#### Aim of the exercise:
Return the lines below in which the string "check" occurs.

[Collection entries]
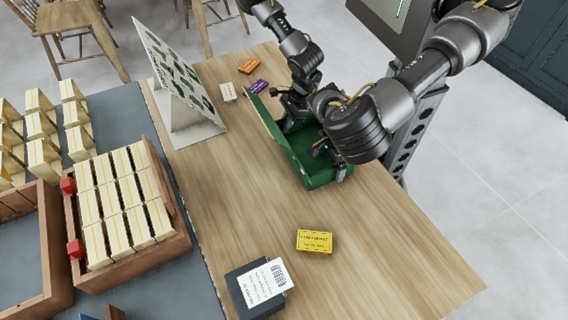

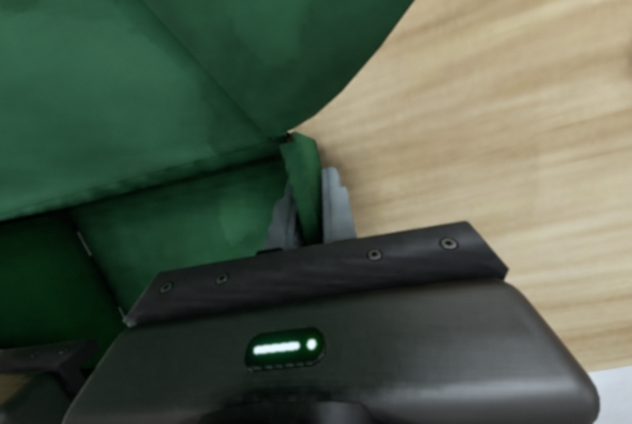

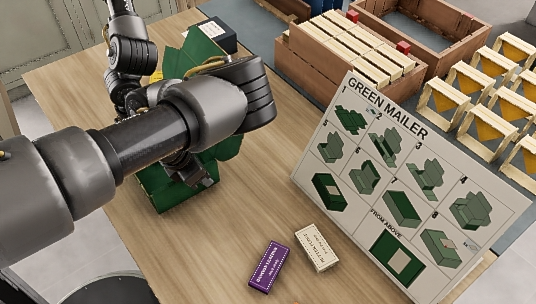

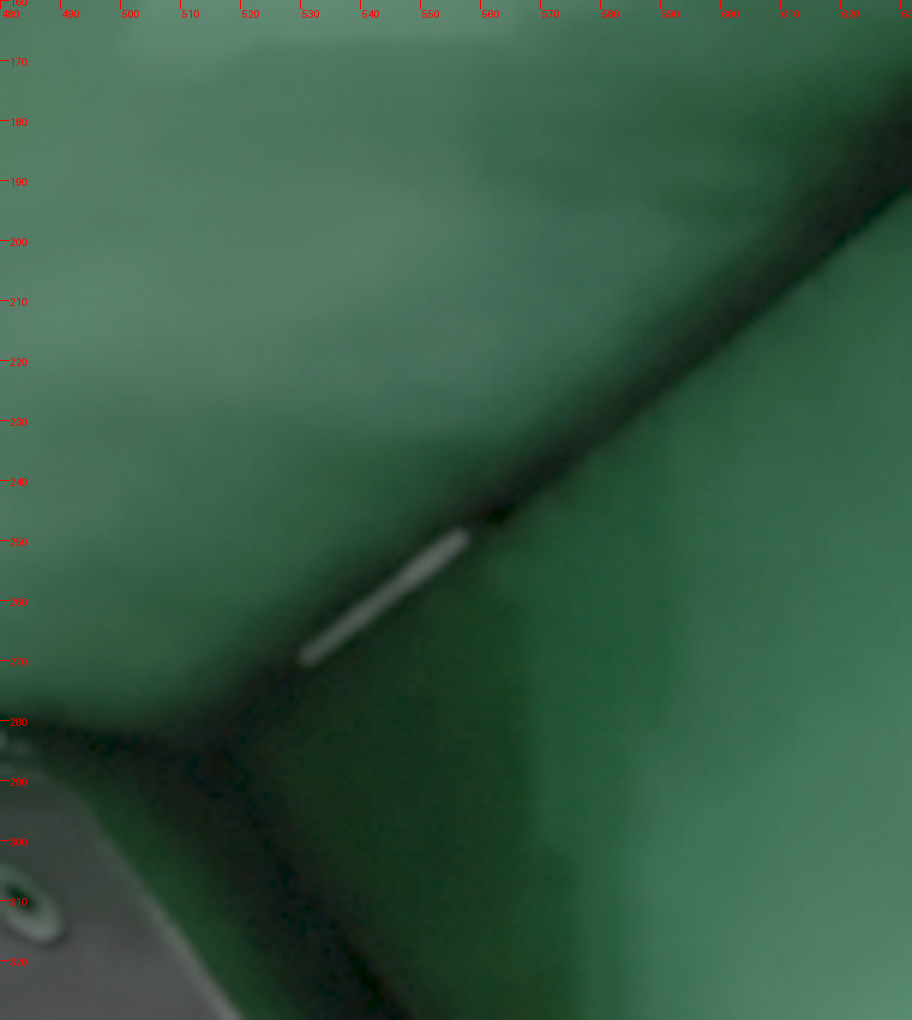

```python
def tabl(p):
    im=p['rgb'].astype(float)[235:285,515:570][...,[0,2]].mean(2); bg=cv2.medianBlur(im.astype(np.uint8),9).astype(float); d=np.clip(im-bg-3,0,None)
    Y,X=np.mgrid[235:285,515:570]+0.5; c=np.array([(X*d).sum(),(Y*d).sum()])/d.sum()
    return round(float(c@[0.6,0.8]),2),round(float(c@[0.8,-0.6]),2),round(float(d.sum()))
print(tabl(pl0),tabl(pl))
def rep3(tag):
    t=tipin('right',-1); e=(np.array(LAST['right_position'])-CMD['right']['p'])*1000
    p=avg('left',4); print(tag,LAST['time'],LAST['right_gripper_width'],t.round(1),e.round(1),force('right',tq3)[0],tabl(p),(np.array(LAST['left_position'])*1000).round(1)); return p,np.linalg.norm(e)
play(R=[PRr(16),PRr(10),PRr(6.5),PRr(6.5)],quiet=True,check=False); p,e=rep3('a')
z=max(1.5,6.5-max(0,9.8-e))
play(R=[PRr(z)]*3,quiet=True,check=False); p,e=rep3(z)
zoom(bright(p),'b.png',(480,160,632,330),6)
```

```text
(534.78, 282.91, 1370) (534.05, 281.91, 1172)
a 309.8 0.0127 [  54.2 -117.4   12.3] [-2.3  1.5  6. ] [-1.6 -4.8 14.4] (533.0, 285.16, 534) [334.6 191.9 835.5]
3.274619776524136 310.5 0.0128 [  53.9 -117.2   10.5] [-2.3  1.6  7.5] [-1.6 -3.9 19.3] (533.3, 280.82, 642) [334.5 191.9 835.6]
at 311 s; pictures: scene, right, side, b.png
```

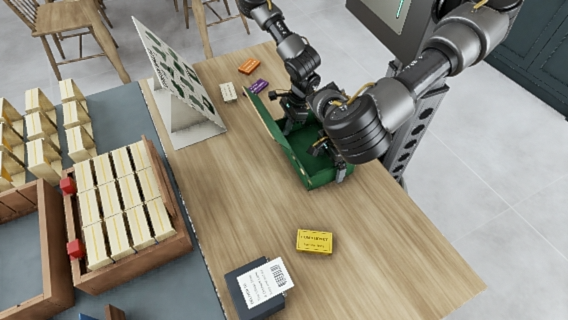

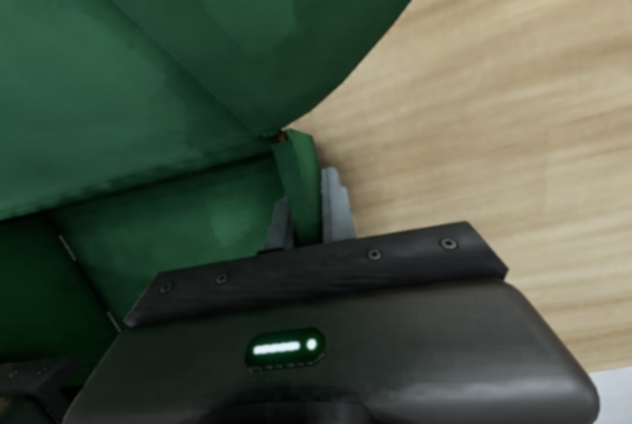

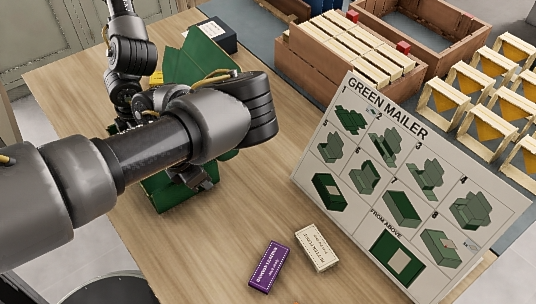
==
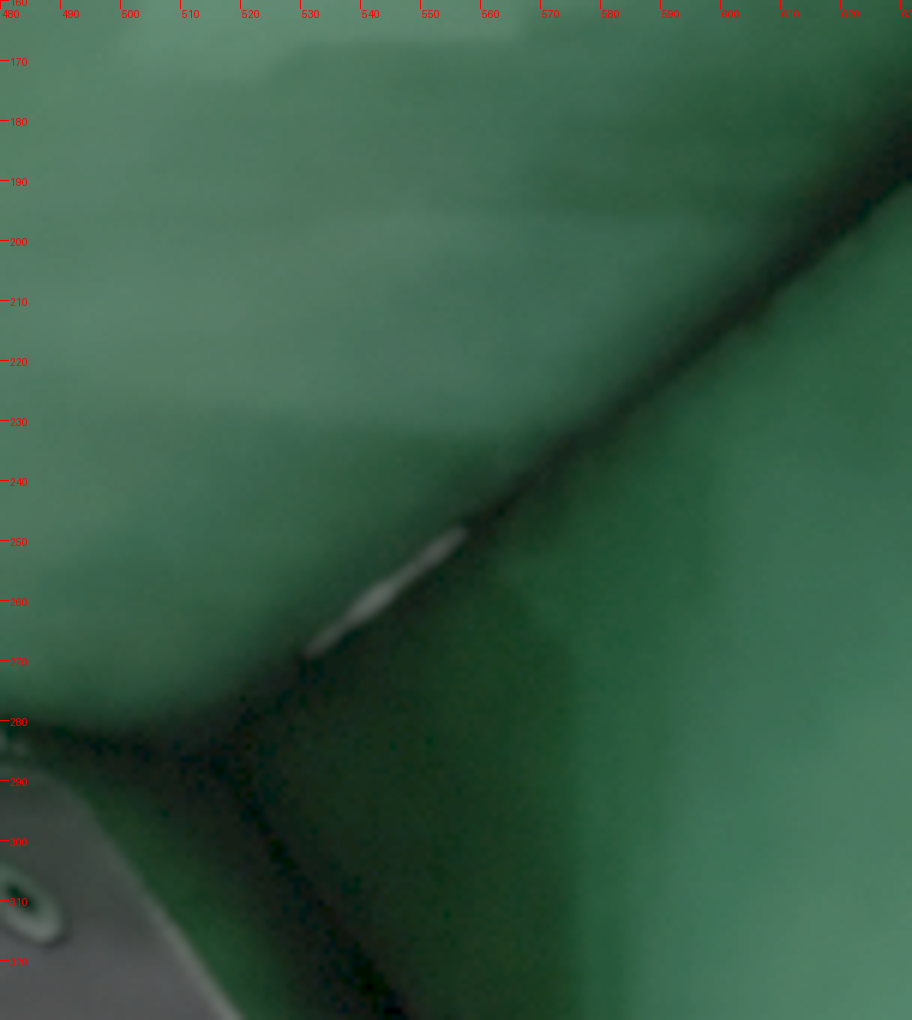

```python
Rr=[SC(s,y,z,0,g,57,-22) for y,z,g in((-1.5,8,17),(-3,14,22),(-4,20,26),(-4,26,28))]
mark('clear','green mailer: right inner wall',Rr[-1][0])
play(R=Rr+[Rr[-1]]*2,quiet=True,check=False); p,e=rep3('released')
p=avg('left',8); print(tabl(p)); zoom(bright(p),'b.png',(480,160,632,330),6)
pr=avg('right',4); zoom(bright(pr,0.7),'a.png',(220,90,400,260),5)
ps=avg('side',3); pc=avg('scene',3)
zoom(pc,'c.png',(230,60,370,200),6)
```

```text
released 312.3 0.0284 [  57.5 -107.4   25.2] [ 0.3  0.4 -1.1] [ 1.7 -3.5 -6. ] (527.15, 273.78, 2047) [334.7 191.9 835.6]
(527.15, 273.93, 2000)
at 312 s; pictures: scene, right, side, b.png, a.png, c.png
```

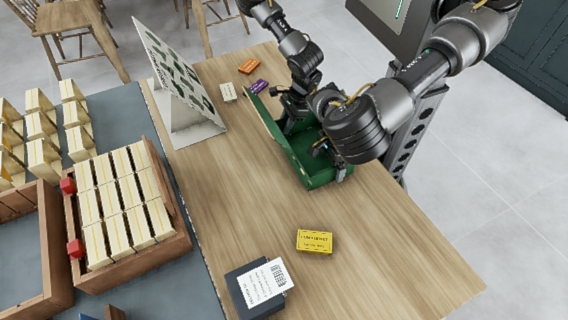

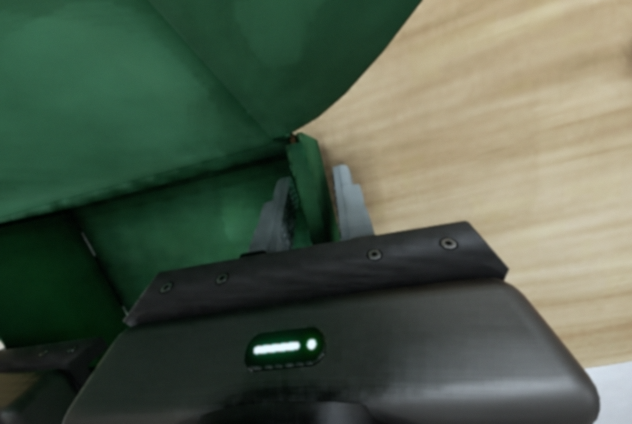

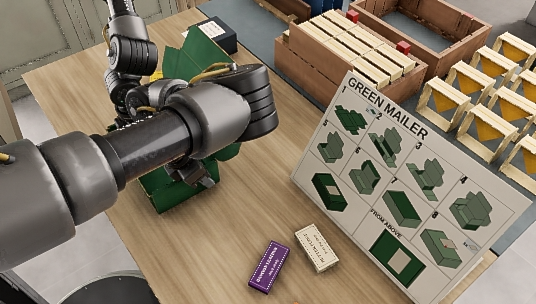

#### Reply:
play(R=[PRr(16),PRr(10),PRr(6.5),PRr(6.5)],quiet=True,check=False); p,e=rep3('a')
play(R=[PRr(z)]*3,quiet=True,check=False); p,e=rep3(z)
play(R=Rr+[Rr[-1]]*2,quiet=True,check=False); p,e=rep3('released')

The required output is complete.